Since the force from gravity increases or decreases directly proportional to the amount of mass, the linear acceleration and linear speed on the slope are the same, because the linear acceleration and linear speed remain the same as long as I / (m r²) is the same. For a solid sphere (uniform density), I / (m r²) = 2/5. For a solid cylinder (uniform density) I / (m r²) = 1/2 so it's linear acceleration is slower. For a hollow sphere, I / (m r²) = 2/3, so it's linear acceleration is slower still. For a hollow cylinder, I / (m r²) = 1, and it's the slowest of the group.

 

[Bob S]

Since the force from gravity increases or decreases directly proportional to the amount of mass, the linear acceleration and linear speed on the slope are the same, because the linear acceleration and linear speed remain the same as long as I / (m r²) is the same.
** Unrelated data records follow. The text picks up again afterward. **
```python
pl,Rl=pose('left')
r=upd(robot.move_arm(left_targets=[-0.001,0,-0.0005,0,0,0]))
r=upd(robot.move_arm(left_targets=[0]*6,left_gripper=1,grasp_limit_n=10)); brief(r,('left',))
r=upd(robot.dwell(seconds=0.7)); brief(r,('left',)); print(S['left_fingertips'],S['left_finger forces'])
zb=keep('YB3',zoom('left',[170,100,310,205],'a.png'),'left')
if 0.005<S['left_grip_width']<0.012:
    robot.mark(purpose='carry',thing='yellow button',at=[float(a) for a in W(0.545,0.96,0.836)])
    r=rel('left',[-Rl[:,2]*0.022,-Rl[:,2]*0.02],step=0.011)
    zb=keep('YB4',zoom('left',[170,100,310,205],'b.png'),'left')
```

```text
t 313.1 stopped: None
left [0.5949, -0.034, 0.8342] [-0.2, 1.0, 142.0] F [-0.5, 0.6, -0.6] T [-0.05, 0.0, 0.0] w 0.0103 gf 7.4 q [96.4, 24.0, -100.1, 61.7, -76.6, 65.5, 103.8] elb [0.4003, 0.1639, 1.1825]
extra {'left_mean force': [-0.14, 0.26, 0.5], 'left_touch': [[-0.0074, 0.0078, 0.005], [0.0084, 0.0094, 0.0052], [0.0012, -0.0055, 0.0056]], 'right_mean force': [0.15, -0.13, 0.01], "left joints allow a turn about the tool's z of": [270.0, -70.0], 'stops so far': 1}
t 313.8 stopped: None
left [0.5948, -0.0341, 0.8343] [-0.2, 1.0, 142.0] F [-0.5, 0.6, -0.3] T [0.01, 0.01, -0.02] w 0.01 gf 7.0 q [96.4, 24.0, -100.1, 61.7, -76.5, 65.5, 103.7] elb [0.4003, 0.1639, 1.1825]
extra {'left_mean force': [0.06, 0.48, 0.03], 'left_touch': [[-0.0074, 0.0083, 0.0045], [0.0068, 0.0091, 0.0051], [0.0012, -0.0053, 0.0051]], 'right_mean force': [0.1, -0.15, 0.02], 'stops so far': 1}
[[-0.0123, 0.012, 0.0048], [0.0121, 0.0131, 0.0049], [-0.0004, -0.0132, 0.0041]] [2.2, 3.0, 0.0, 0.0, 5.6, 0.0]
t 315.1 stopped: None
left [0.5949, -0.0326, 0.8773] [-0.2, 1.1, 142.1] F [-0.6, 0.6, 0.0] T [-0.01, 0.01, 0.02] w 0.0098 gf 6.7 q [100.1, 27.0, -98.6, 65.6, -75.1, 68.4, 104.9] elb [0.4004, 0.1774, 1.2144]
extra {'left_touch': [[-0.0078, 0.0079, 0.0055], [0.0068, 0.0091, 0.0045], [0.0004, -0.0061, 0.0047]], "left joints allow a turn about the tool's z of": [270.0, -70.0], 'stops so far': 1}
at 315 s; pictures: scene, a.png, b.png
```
For a solid sphere (uniform density), I / (m r²) = 2/5. For a solid cylinder (uniform density) I / (m r²) = 1/2 so it's linear acceleration is slower. For a hollow sphere, I / (m r²) = 2/3, so it's linear acceleration is slower still. For a hollow cylinder, I / (m r²) = 1, and it's the slowest of the group.

Precisely. We all are assuming that the balls are rolling without slipping. This is the case when the ramp slope angle is less than theta = arctan(7C_f/2), where C_f is the coefficient of friction of the balls on the ramp. The problem is much more interesting when for example the coefficient of friction (both static and sliding) were 0.1, and theta were 30 degrees. The balls would be slipping, but they will be gaining angular momentum as well as linear momentum. Besides linear and rotational energy, which are conservative, there also has to be heat, because sliding friction = F_frict dx is work.